I could cite many more examples of this suicide flirting search engine but I don't want to get on a rant.

vibgyor79

2:17 pm on Feb 2, 2003 (gmt 0)

WebmasterWorld Senior Member 10+ Year Member



Hmm.. I wonder if www.!@#$123aaa.com domain name is available....

skibum

6:59 am on Feb 4, 2003 (gmt 0)

WebmasterWorld Senior Member 10+ Year Member



It was probably easier to just take the cash adn list the sites that face potential chargebacks and have to deal with people bitching about their!@#1....... sites not getting accepted but getting charged $300.00.

Everybody lost in the end, but at least YAHOO! collected some $$$ for their headaches.

riley coyote

8:05 pm on Feb 13, 2003 (gmt 0)

10+ Year Member



I had two sites turned down by the Express Submission. $598 down the drain! Yahoo's reason - there were too many sites already listed with the same information. I wrote back to have them reconsider with my reasons why I thought the site had "unique content" and a rather rude message came back with another no. Go figure.

Winooski

9:02 pm on Feb 14, 2003 (gmt 0)

10+ Year Member



riley coyote (great name, welcome to WebmasterWorld!), what kind of rude message did you receive? Would you be able to paste the body here?

We had a client over a year ago which was rejected by Yahoo.com Business Express because the site didn't have unique content, i.e., a bazillion pages of little more than order buttons, and few pictures. The client was too busy getting the store opened to appeal, and that was that, but the experience was an eye-opener as far as having a legitimate site rejected goes.

riley coyote

11:34 pm on Feb 14, 2003 (gmt 0)

10+ Year Member



Hi Winooski, Thanks for the nice welcome. It has been about a year since this e-mail was received from Yahoo. The site was about 75 pages of fresh content and done fairly well. The 2nd response bascially said they had the right to refuse any site and too bad. It really seemed like they did not read my reasons why the site had unique content. The e-mail I sent definitely was not too long, maybe too short?

I did not reply again and worked on the other SE's.

jamesyap

4:16 am on Feb 16, 2003 (gmt 0)

10+ Year Member



When u mention about 1 year ago, I laugh. Yahoo has change their policy now, what junk site could also be included even if your site has only 1 or 2 pages of a few order now buttons.

Reason is simple, last time, search results are directory 1st, google 2nd, but now search results are google 1st, directory no where! Not much people want to pay the $299! Except those guys who have site with 1-2 pages and some order buttons! ;)

beren

1:49 am on Feb 25, 2003 (gmt 0)

10+ Year Member Top Contributors Of The Month



That's interesting - a loosening in admission standards to the directory. In March of last year I submitted a site through Yahoo Express - $299 - and they turned me down. And it didn't surprise me that much - the site was not unique, just a Spanish language page of a site already in the directory.

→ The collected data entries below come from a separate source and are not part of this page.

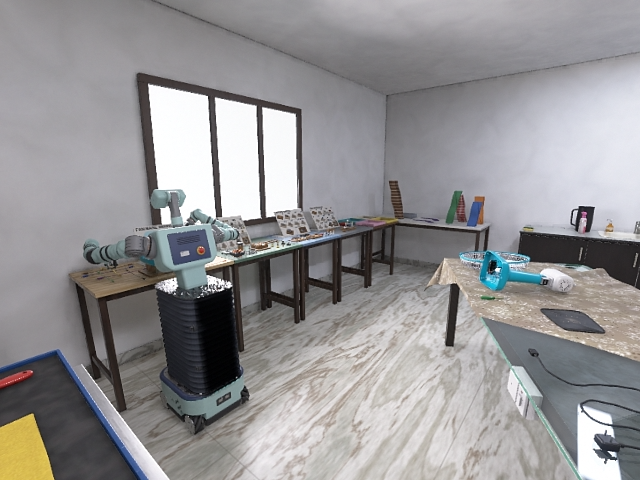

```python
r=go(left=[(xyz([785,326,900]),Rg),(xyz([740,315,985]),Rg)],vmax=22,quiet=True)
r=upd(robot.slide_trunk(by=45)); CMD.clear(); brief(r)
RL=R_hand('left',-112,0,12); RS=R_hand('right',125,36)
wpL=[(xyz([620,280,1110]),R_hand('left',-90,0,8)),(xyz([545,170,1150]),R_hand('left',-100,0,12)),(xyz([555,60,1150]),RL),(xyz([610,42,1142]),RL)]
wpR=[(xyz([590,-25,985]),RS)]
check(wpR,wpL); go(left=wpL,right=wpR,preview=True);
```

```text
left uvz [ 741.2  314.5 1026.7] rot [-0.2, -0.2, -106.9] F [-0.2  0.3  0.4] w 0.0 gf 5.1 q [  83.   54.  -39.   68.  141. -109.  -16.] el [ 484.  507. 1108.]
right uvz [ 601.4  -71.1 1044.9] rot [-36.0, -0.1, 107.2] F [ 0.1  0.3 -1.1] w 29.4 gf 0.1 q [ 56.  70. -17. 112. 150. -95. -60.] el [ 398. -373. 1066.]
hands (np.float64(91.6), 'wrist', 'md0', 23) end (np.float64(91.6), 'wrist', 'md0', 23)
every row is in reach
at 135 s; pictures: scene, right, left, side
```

However, I notice that the site is included in my list of sites and the list seems to imply that they will charge me another $299 next month. Which would be OK if they were going to put the site in their directory. But it's not OK if they aren't. I'm not paying Yahoo $299 every year indefinitely after they turned down the site.

Maybe with their new policy they are planning to put the site in next month. Otherwise, I will have to complain if they attempt to charge $299 to the credit card.

riley coyote

2:51 pm on Feb 25, 2003 (gmt 0)

10+ Year Member



If they do charge your credit card with no listing, simply do a charge back. Trust me, as a credit card merchant the customer wins most of the time! :( If you do not receive a service or product as promised you do not have to pay.

jamesyap

5:28 am on Feb 26, 2003 (gmt 0)

10+ Year Member



Hi RILEY! Tremendous IDEA! ;) Why I have never think of it. Sometimes even if you receive a product, you can still easily do a chargeback, not to say now you get nothing! Good Point Good Point.